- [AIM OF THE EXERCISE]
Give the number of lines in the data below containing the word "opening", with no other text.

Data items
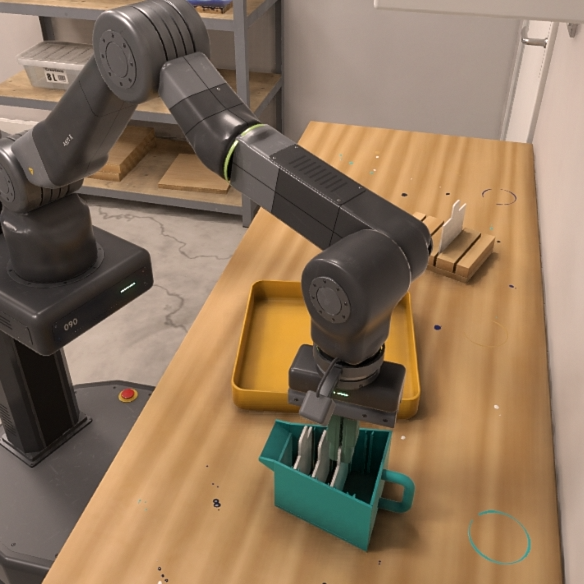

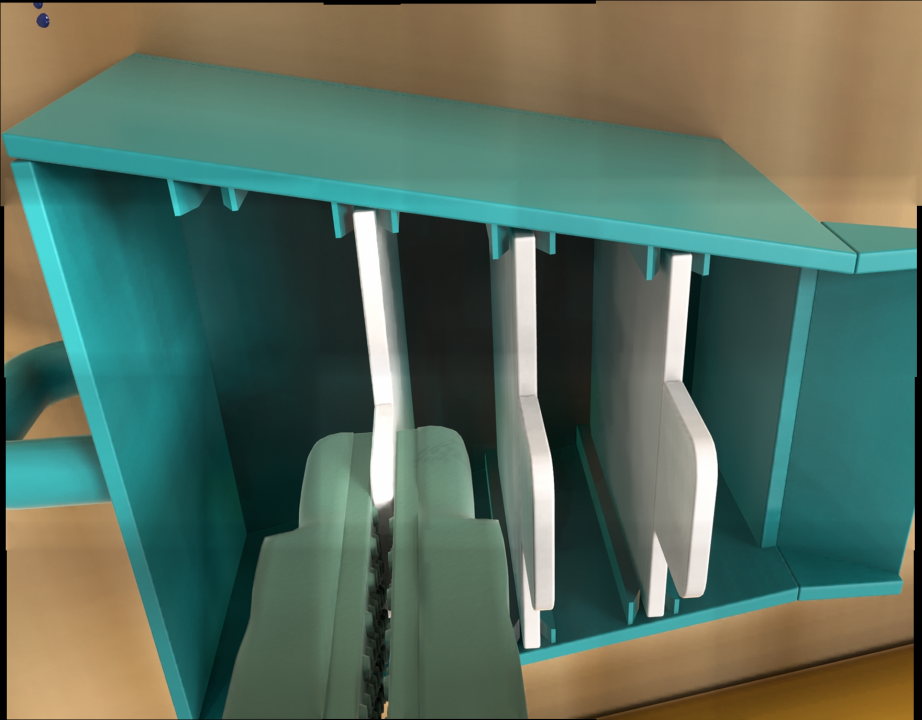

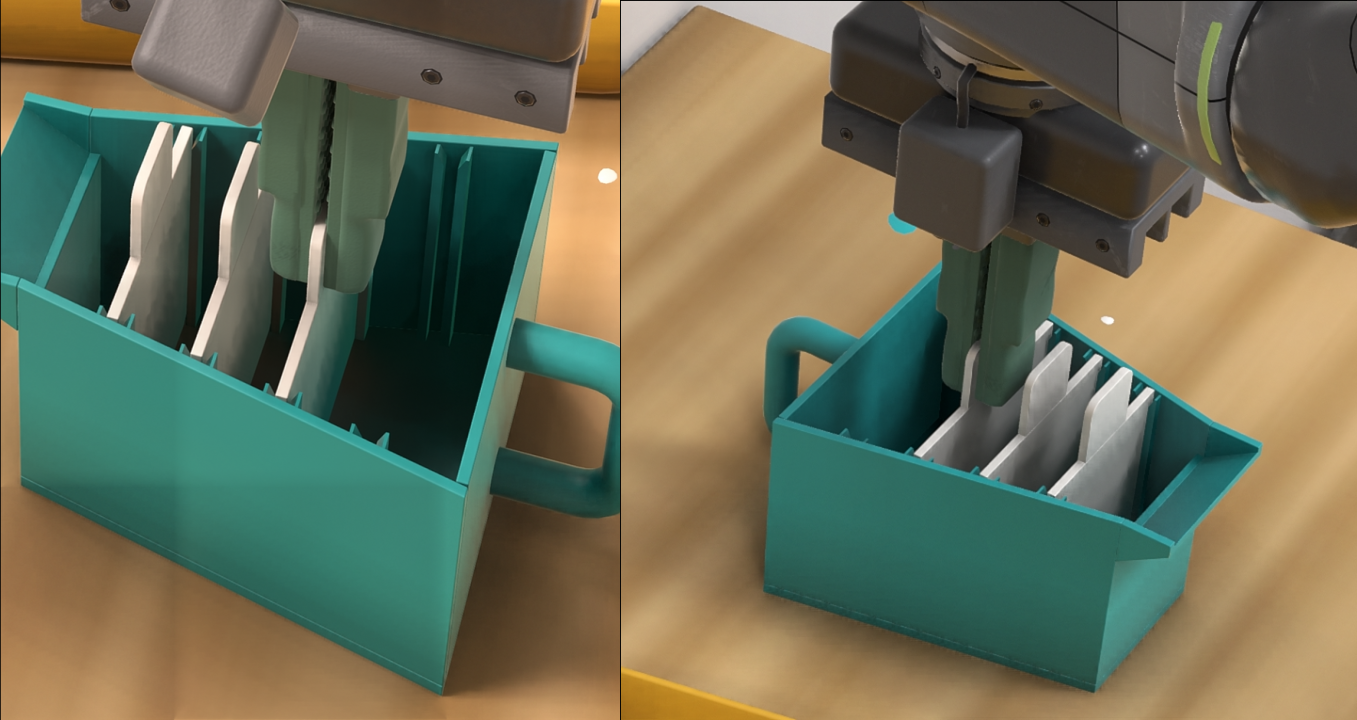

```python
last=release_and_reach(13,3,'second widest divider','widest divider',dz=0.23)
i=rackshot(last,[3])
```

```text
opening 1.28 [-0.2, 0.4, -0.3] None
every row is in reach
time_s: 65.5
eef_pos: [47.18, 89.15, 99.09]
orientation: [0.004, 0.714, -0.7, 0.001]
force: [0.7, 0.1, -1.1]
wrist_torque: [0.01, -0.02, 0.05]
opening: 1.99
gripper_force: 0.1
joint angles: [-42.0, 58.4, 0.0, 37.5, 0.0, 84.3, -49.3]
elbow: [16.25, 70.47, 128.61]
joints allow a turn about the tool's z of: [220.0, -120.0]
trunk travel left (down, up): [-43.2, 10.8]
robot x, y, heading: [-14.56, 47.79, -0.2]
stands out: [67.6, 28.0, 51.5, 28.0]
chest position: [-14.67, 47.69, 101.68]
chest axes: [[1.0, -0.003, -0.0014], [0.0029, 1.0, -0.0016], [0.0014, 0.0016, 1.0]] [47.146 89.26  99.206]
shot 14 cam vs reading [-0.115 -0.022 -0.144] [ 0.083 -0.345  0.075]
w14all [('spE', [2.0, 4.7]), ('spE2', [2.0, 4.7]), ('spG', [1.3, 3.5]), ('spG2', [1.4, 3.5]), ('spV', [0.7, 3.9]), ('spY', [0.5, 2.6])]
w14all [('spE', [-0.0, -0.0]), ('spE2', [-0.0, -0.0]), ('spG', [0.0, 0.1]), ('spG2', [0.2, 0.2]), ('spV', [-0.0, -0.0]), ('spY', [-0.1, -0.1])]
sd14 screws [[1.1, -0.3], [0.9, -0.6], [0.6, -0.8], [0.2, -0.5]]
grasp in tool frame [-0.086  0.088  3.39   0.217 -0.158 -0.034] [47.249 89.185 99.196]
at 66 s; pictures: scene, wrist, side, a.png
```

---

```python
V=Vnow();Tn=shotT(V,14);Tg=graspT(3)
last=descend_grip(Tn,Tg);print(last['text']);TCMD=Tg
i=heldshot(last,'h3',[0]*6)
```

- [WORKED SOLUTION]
2